“Acabar com contrabandistas e barcos”, tem constantemente afirmado Richi Sunak (primeiro-ministro do Reino Unido) e responsáveis do Governo voltam a enfatizá-lo ao comentar a recente tragédia. Bem, a forma é simples: basta que sejam concedidas passagens seguras. Foto retirada do site da ONG Utopia 56
Neste fim-de-semana, mais um barco, mais sonhos, mais vidas destruídas, mais famílias a chorar a morte dos seus entes queridos pela desesperada busca de paz, harmonia e subsistência, que os leva a pagar, a dar tudo o que têm em muitos casos, a contrabandistas aceitando as condições mais arriscadas em barcos de borracha rumo ao Reino Unido.
Seis pessoas morreram e dez estão desaparecidas na sequência de mais um naufrágio no Canal da Mancha, na madrugada de 12 de Agosto.
No rescaldo da Jornada Mundial da Juventude, católicos e outras pessoas atentas têm ainda em mente as palavras do Papa Francisco (no encontro com as autoridades e sociedade civil no dia 2 de Agosto 2023):
Europa do arame farpado, (…) apetece perguntar-lhe: Para onde navegas, se não ofereces percursos de paz? (…) [é] prioritário defender a vida humana, posta em risco por derivas utilitaristas que a usam e descartam, a cultura da morte. (…) dificuldade de acolher, proteger, promover e integrar quem vem de longe e bate às nossas portas.”
“Acabar com contrabandistas e barcos”, tem constantemente afirmado Richi Sunak (primeiro-ministro do Reino Unido) e responsáveis do Governo voltam a enfatizá-lo ao comentar a recente tragédia. Bem, a forma é simples: basta que sejam concedidas passagens seguras.
A crise na Ucrânia mostrou que tanto França como Reino Unido são capazes de o fazer. Não foram necessários contrabandistas, barcos de borracha ou mortes, apenas viagens de comboio ou avião. Na Europa, a diretiva de proteção temporária da União Europeia estende o direito a ucranianos a permanecer até 2024. No caso do Reino Unido, foi criado o Ukraine Scheme, Family Scheme e Sponsorship Scheme que no total recebe 18.000 ucranianos.
Síria, Afeganistão, Sudão, Eritreia, Sudão do Sul, Somália, e tantos outros fugindo de guerras, ditaduras, fome extrema, que Scheme ou Directiva tiveram criada para eles? Morte, luto, trauma e feridos foi o que se fez para as pessoas destes países e contextos.

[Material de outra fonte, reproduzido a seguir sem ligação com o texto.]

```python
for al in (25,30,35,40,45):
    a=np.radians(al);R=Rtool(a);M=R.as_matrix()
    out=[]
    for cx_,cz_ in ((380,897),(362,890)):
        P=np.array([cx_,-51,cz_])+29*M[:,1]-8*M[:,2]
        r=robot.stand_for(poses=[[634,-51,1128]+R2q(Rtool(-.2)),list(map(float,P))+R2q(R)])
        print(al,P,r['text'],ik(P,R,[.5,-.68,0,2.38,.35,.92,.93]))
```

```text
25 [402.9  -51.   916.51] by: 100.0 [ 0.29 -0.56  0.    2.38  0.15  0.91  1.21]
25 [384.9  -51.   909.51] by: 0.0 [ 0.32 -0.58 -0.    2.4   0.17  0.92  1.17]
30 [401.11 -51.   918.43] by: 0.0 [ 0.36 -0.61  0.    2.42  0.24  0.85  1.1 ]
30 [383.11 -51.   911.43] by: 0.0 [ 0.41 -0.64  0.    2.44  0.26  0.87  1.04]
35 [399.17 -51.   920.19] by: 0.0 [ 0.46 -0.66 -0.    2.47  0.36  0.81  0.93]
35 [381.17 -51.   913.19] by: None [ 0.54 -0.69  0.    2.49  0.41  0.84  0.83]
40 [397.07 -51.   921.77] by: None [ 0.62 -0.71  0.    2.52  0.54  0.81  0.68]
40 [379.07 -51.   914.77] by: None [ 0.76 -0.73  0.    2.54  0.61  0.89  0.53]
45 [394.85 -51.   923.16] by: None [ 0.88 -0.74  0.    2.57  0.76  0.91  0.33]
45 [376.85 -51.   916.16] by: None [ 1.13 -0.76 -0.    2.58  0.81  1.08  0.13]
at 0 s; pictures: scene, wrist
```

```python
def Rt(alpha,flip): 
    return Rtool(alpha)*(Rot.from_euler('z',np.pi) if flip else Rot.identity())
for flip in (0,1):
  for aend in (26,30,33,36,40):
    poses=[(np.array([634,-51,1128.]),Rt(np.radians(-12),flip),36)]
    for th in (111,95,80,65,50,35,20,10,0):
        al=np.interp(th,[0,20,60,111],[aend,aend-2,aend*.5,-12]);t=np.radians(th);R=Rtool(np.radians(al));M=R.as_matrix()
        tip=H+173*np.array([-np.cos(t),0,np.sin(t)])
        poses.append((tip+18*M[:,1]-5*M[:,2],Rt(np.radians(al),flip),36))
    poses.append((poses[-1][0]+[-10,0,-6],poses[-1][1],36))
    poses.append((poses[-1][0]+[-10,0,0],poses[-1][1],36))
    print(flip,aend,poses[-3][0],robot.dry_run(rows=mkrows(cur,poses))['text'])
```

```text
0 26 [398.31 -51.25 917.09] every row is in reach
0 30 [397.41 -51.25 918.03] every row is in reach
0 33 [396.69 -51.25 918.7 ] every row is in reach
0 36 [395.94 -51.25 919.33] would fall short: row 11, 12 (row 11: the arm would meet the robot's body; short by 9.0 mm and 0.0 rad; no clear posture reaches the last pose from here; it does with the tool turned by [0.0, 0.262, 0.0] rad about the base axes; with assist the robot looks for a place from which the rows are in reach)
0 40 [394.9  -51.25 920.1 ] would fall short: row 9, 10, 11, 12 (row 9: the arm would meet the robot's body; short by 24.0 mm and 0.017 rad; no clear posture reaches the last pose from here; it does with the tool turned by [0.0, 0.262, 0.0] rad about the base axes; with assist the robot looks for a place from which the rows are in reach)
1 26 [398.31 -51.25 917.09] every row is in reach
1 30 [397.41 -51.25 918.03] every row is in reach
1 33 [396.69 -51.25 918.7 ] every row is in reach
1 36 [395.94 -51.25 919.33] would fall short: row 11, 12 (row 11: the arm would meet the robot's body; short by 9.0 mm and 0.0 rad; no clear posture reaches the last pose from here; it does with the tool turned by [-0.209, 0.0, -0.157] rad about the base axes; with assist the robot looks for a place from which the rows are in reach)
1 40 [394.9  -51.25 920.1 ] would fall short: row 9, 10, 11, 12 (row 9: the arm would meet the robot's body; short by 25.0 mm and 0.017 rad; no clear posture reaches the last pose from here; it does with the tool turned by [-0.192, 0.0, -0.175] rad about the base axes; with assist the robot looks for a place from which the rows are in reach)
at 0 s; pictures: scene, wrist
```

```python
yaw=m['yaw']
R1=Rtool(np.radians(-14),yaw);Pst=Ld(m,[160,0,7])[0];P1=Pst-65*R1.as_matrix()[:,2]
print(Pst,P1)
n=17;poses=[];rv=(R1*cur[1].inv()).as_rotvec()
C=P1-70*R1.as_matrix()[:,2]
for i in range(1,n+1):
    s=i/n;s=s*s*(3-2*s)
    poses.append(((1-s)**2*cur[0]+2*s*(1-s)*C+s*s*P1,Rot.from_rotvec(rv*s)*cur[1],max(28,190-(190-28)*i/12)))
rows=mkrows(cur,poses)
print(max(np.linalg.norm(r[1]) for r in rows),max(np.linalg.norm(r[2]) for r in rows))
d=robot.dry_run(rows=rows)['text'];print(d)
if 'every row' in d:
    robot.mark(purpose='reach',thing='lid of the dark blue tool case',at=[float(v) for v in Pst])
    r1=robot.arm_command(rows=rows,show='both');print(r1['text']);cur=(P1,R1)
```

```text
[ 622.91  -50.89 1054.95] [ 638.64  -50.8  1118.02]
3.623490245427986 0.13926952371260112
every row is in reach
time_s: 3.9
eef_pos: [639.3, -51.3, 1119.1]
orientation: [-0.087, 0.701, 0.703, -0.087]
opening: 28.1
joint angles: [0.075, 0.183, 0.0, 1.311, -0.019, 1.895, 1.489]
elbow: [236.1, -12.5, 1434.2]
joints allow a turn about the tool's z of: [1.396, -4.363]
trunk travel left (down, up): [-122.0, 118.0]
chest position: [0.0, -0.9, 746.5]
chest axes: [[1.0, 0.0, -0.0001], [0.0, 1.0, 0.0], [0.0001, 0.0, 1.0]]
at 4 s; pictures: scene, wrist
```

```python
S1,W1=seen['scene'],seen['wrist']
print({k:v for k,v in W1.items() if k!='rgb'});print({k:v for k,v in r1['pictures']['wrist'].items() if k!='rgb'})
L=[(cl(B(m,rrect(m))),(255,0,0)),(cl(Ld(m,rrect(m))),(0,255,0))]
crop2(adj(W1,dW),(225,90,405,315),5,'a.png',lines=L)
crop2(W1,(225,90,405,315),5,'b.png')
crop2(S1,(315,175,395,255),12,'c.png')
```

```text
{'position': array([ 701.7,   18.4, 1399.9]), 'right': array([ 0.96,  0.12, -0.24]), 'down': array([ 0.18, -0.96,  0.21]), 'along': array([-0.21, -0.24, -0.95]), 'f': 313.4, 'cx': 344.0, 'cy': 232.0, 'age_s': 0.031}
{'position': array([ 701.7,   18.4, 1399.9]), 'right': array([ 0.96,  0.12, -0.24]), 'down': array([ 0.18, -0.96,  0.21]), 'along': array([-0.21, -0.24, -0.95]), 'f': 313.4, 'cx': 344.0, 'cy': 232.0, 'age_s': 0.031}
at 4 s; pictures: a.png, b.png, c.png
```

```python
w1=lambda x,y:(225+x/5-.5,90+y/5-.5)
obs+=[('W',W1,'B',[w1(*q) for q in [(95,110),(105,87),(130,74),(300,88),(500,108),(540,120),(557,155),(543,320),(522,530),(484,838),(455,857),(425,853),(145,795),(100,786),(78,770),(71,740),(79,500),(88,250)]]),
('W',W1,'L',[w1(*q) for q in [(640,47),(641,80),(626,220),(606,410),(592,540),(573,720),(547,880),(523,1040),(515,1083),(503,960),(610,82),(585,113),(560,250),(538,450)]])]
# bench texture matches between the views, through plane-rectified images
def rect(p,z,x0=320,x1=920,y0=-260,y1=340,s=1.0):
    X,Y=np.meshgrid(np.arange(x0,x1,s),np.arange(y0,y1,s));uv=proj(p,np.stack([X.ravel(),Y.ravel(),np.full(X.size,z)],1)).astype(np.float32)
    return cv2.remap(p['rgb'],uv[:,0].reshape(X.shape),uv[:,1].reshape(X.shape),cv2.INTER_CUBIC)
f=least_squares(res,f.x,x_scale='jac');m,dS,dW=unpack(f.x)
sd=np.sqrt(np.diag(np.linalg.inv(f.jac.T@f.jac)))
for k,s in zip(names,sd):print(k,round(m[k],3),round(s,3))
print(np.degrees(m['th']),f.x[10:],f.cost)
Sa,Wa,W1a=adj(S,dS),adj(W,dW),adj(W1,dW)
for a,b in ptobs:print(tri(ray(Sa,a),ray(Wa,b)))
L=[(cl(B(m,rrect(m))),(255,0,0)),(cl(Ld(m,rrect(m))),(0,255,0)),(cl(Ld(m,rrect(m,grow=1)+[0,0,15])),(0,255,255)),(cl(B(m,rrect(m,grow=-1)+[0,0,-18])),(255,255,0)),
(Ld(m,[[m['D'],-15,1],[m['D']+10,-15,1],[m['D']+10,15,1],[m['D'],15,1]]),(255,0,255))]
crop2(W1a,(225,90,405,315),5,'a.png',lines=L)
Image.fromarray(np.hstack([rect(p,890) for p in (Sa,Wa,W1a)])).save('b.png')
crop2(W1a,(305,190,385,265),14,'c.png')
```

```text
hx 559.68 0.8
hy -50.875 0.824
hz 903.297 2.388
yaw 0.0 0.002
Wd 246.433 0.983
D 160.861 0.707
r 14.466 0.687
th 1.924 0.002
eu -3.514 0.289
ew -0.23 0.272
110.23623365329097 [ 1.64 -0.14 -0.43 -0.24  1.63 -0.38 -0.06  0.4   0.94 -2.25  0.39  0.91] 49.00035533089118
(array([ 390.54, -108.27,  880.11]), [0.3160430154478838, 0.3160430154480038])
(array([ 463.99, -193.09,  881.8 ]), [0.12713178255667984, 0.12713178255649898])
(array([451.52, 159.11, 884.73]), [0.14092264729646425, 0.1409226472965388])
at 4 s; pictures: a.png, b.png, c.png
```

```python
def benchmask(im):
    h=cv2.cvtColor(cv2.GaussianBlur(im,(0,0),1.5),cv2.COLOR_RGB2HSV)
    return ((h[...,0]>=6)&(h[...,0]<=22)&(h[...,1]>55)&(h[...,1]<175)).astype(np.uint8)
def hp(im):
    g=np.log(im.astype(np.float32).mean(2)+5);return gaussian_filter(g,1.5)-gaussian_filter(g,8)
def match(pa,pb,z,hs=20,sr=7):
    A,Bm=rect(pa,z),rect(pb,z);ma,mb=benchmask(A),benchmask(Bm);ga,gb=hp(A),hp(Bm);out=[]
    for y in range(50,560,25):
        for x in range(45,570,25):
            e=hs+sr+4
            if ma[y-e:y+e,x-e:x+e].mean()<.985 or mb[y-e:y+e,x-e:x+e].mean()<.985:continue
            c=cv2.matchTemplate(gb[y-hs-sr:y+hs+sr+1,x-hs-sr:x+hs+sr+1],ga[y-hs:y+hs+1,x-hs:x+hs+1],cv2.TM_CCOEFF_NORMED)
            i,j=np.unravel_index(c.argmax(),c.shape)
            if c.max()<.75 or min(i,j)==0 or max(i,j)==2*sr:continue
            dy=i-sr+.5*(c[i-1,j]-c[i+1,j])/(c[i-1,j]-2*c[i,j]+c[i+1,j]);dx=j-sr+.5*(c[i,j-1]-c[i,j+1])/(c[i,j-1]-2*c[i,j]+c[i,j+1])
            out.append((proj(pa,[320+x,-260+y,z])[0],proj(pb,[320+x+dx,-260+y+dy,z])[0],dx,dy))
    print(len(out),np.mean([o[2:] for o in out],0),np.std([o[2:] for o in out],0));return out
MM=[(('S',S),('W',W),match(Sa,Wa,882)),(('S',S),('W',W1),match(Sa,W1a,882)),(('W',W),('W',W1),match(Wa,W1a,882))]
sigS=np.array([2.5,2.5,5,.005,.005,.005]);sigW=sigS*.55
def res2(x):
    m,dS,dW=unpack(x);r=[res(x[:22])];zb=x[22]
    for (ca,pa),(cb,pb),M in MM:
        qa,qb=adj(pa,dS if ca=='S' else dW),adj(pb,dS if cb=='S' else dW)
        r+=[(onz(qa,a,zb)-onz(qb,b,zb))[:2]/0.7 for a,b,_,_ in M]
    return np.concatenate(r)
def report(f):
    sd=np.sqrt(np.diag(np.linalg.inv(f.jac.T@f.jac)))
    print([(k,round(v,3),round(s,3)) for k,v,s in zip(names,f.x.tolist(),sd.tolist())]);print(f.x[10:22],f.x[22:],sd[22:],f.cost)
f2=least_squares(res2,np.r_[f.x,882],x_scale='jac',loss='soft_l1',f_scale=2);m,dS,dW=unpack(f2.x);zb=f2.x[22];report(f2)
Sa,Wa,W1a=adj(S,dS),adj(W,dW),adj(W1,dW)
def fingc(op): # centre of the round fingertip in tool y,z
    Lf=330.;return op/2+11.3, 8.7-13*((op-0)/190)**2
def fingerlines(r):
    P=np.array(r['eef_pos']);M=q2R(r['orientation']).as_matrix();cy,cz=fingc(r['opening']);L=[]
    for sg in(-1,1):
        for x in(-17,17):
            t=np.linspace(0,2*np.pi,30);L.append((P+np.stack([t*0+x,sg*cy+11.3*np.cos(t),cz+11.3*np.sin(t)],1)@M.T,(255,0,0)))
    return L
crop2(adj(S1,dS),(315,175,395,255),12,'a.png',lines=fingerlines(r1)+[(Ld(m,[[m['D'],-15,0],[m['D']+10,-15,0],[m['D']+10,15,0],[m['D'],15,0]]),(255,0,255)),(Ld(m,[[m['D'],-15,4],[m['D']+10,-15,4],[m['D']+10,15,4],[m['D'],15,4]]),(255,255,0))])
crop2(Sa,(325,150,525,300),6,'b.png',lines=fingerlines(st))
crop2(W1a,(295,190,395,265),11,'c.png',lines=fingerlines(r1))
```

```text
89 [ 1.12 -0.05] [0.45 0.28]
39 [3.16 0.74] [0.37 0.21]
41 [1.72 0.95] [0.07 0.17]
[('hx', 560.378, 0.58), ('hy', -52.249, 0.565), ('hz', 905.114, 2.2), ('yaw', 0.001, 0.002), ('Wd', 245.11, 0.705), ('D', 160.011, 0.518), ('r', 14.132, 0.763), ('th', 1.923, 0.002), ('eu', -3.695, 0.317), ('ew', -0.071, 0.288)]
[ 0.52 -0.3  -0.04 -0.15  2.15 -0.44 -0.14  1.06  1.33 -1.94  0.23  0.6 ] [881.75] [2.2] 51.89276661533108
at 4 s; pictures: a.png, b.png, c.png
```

É a raça, cor de pele? Religião? Cultura? O que há de diferente neste sangue humano?
“A fronteira mata e vamos ver mais mortes no Canal se não forem criadas passagens seguras. Os contrabandistas existem por não haver passagens seguras”, diz Axel Gaudinat, coordenador da ONG Utopia 56 que dá apoio aos migrantes em França.
Não são os contrabandistas os culpados, eles apenas lucram com a falta de acção dos governos, criando passagens. O sangue destas mortes no Canal da Mancha está nas mãos do Reino Unido – que investe em “reforço de fronteiras” (polícias, armas, high-tech), muros, em vez de passagens seguras e integração, pontes – e nas mãos da França, que aceita este dinheiro aplicando recursos nacionais para o efeito.
Choremos, oremos, unamos vozes pela humanidade, igualdade e dignidade no Canal da Mancha. Por todos os enlutados e pelos que olham angustiados ainda do lado francês da fronteira ao ver aquele que pode ser também o seu destino da próxima vez que receberem um telefonema do contrabandista e se fizerem ao mar. Por passagens seguras para a Europa e dentro da Europa e pelo fim das mortes inocentes.
Catarina Sá Couto é estagiária do Esquema de Experiência no Ministério Ordenado, da Área de Stepney na Church of England (Comunhão Anglicana).